Tom and Jerry, cheese and crackers, Torvill and Dean… Some things are meant to go together. Add to that list the Coen Brothers and Cormac McCarthy, the ravaged, despairing, intensely violent landscapes so pitilessly evoked in the latter’s novels dovetailing with the bleak worldview exhibited in the scintillating crime thrillers of the former.
As magnificent as McCarthy’s same-titled 2005 novel undoubtedly is, he’s written better books, with Blood Meridian (optioned by Ridley Scott) and The Road (John The Proposition Hillcoat) putting the 74-year-old in the front rank of modern American authors. But it’s No Country For Old Men that most perfectly fits the Coens, its keen sense of time and place, lowlife characters, Jenga plotting, blacker-than-black humour and colourful, naturalistic dialogue (“It’s a mess, ain’t it?”… “Hell, if it ain’t it will do ’til the mess gits here”) recalling the brothers’ neo-noirs. Fargo is the particularly obvious reference point, and not just because the plot of No Country involves a nobody chancing a crime to become a somebody only to find himself alarmingly out of his depth, pursued by implacable killers and a small-town sheriff given to homespun philosophy.
No, a more pertinent comparison is that No Country, for all its bloodlust and desperation, shares Fargo’s world-weary humanity. And so it is that the Coens’ 12th feature emerges bulletproof to the tuts and clucks too often aimed at their work. Glib? No. Smug? Not a chance. Drawn from cinema at the expense of life? Not this time – No Country balances a love of genre tics, invigorating technique and tense, terse set-pieces with a deep affection for people and an unswerving moral purpose.
The first hour is extraordinary – confident and consummate as it unfurls three plot strands that will inevitably entwine. Arrestee Anton Chigurh ( Javier Bardem) escapes his police escort and kills an innocent passer-by with a cattle stungun. Trailer trash cowboy Llewelyn Moss ( Josh Brolin) happens upon a pile of corpses, a stash of heroin and $2m cash in the Texas desert. And craggy, scrupulous sheriff Ed Tom Bell (Tommy Lee Jones) arrives too late to both crime scenes, his creased, hooded eyes narrowing as the dolorous words of his opening voiceover, outlining his duties as lawman, echo in viewers’ minds: “Man would have to put his soul at hazard. He’d have to say, ‘OK, I’ll be part of this world…’”

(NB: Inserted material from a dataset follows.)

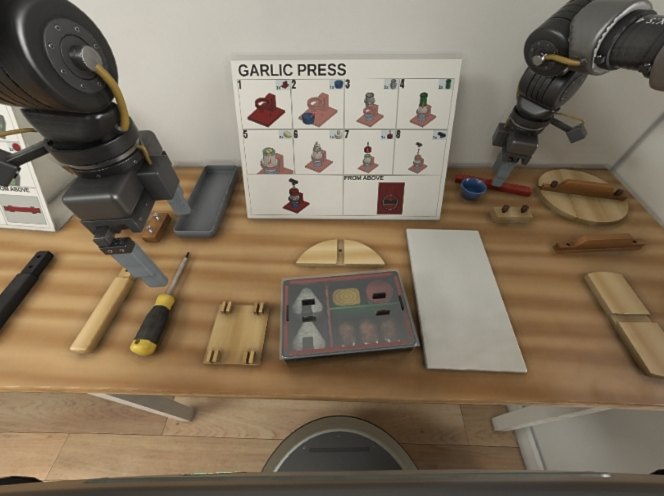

Ostensibly a chase movie that sees Moss fleeing the indestructible, damn-near-inhuman Chigurh (contract killer, ghost or angel of vengeance?) as Bell lags behind, dejectedly trawling from one messy cadaver to the next, No Country also finds time to meditate on the moral and spiritual bankruptcy of man. It’s a moving, melancholic picture, set in Texas in 1980 but speaking for today’s America, and it miraculously juggles high entertainment value – graveyard humour, searing action, choking suspense – with a plaintive tone as it chews on themes of sin and redemption, love and violence, fate and free will. It’s in these quieter scenes that the movie finds time to breathe. Roger Deakins’ exemplary photography captures the might and majesty of the burnished desertscapes, while Carter Burwell’s stark, haunting music is used so sparingly that the real soundtrack is the wind whipping across the plains. The first half of the film, especially, is stripped down and scrubbed clean of static, its potent images dedicated to the silent spaces between words and actions. Audiences can smell the dust, feel the sting of windswept sand… and then the action swerves into a twilight world of rundown gas stations and sticky motel rooms, the stench of sweat wafting from spotted sheets as Moss dresses wounds, saws down shotguns and twitches curtains.
Given few words to play with (but each of them worth rolling around the tongue), Brolin is a revelation, compounding his good work in American Gangster to announce himself as an actor of real heft. Jones, as the titular old-timer, brings a serrated edge to McCarthy’s mournful words, though it’s his turn in Paul Haggis’ In The Valley Of Elah that makes him a frontrunner for Oscar. And Bardem is best of the lot, his pale, slouching, mop-topped psycho cracking lopsided grins under gleaming eyes.
The Coens’ best film? Yeeesss… No. That title still belongs to Miller’s Crossing. Yet for such a question to demand pause for thought speaks volumes: No Country For Old Men is an instant classic.
Virtuoso. A film of pin-sharp principles, cross-hair precision and suffocating tension, this Coens stunner hits like a cattle gun between the eyes.